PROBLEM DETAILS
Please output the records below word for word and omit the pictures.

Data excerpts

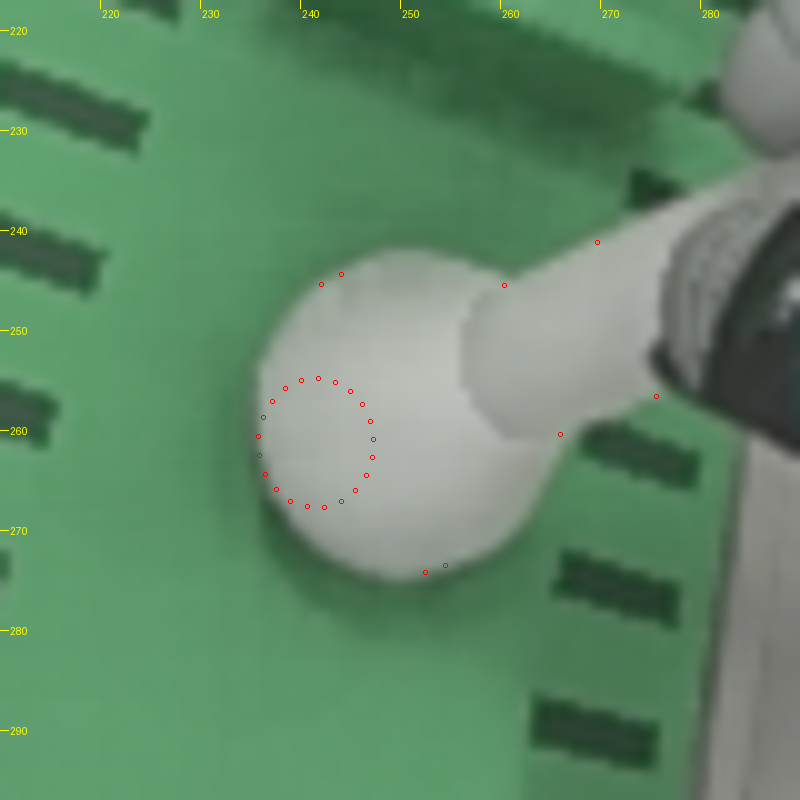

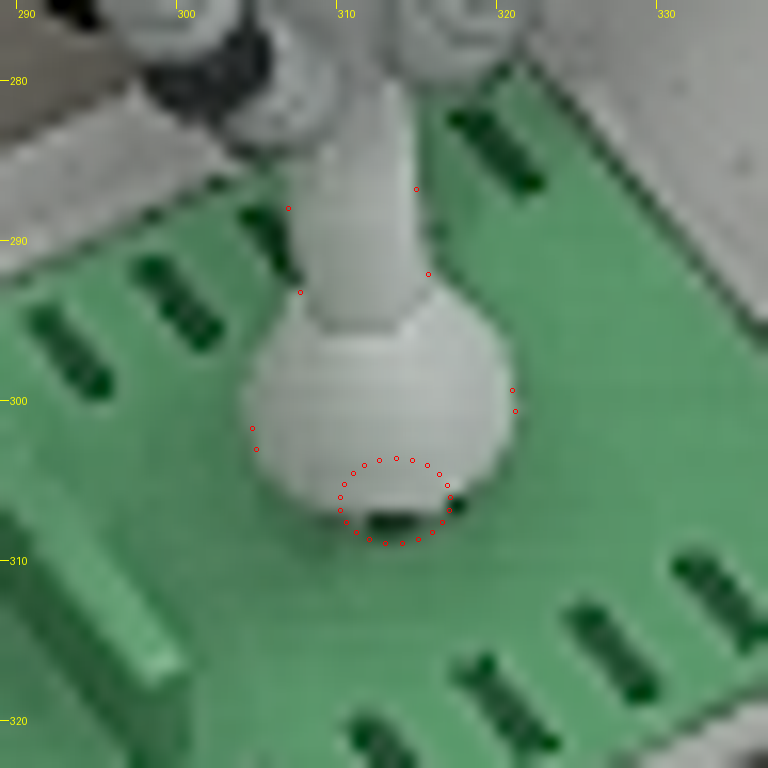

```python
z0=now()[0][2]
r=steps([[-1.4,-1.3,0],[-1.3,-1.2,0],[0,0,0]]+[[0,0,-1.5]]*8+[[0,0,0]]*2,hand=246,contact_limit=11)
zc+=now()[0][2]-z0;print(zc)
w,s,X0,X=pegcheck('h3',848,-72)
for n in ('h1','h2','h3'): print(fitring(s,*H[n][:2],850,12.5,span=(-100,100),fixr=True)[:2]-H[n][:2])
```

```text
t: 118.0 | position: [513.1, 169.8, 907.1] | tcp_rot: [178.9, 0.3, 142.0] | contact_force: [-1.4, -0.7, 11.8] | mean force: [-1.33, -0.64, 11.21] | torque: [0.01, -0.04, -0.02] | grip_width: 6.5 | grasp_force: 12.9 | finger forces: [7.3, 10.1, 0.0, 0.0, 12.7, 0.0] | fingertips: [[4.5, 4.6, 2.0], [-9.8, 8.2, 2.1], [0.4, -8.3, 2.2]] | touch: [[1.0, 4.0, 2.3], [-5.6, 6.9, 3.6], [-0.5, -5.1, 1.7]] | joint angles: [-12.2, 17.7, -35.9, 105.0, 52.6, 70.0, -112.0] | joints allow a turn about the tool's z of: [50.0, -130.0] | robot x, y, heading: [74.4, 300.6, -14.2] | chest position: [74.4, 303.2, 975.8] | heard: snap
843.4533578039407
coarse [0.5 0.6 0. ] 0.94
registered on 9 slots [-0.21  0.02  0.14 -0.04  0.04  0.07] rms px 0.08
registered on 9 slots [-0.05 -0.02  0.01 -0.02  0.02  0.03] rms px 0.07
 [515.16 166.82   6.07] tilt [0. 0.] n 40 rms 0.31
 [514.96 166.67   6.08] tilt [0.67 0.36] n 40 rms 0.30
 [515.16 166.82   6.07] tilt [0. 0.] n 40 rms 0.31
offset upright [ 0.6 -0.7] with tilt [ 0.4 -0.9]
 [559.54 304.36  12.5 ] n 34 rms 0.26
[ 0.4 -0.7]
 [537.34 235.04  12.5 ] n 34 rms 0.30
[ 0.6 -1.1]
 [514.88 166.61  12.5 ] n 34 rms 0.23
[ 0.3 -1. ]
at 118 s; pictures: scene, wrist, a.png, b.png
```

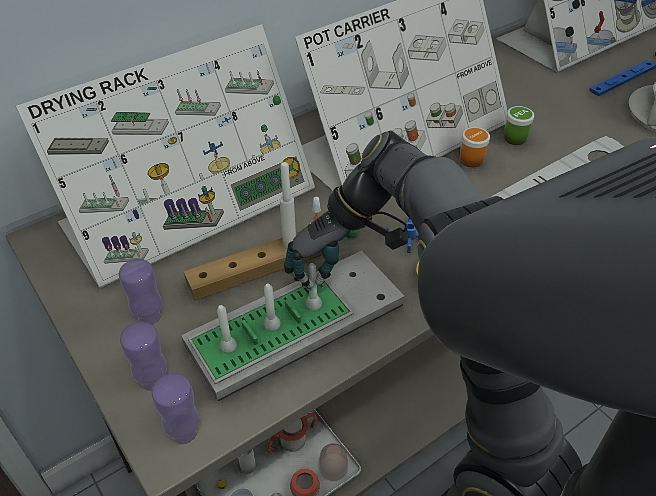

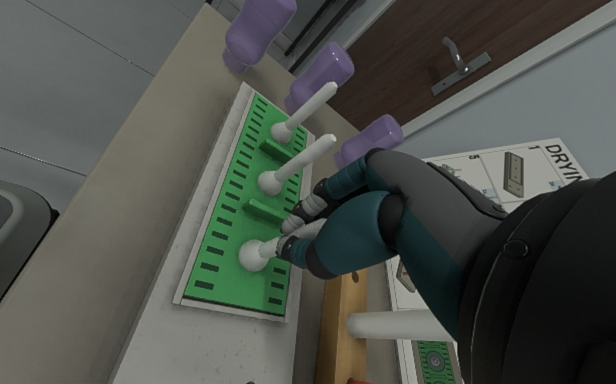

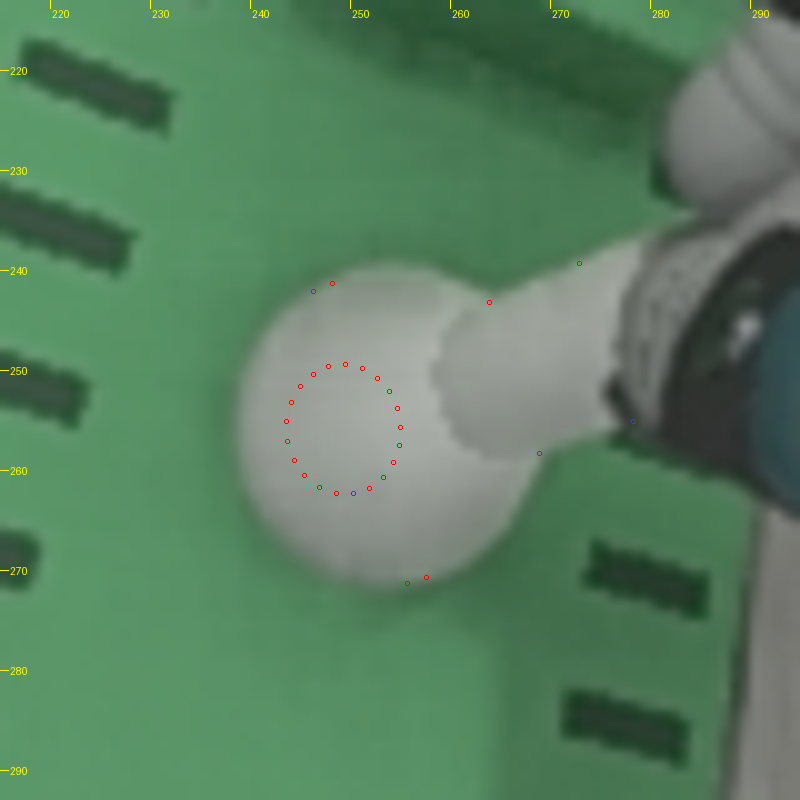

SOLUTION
```python
z0=now()[0][2]
r=steps([[-1.4,-1.3,0],[-1.3,-1.2,0],[0,0,0]]+[[0,0,-1.5]]*8+[[0,0,0]]*2,hand=246,contact_limit=11)
zc+=now()[0][2]-z0;print(zc)
w,s,X0,X=pegcheck('h3',848,-72)
for n in ('h1','h2','h3'): print(fitring(s,*H[n][:2],850,12.5,span=(-100,100),fixr=True)[:2]-H[n][:2])
```

```text
t: 118.0 | position: [513.1, 169.8, 907.1] | tcp_rot: [178.9, 0.3, 142.0] | contact_force: [-1.4, -0.7, 11.8] | mean force: [-1.33, -0.64, 11.21] | torque: [0.01, -0.04, -0.02] | grip_width: 6.5 | grasp_force: 12.9 | finger forces: [7.3, 10.1, 0.0, 0.0, 12.7, 0.0] | fingertips: [[4.5, 4.6, 2.0], [-9.8, 8.2, 2.1], [0.4, -8.3, 2.2]] | touch: [[1.0, 4.0, 2.3], [-5.6, 6.9, 3.6], [-0.5, -5.1, 1.7]] | joint angles: [-12.2, 17.7, -35.9, 105.0, 52.6, 70.0, -112.0] | joints allow a turn about the tool's z of: [50.0, -130.0] | robot x, y, heading: [74.4, 300.6, -14.2] | chest position: [74.4, 303.2, 975.8] | heard: snap
843.4533578039407
coarse [0.5 0.6 0. ] 0.94
registered on 9 slots [-0.21  0.02  0.14 -0.04  0.04  0.07] rms px 0.08
registered on 9 slots [-0.05 -0.02  0.01 -0.02  0.02  0.03] rms px 0.07
 [515.16 166.82   6.07] tilt [0. 0.] n 40 rms 0.31
 [514.96 166.67   6.08] tilt [0.67 0.36] n 40 rms 0.30
 [515.16 166.82   6.07] tilt [0. 0.] n 40 rms 0.31
offset upright [ 0.6 -0.7] with tilt [ 0.4 -0.9]
 [559.54 304.36  12.5 ] n 34 rms 0.26
[ 0.4 -0.7]
 [537.34 235.04  12.5 ] n 34 rms 0.30
[ 0.6 -1.1]
 [514.88 166.61  12.5 ] n 34 rms 0.23
[ 0.3 -1. ]
at 118 s; pictures: scene, wrist, a.png, b.png
```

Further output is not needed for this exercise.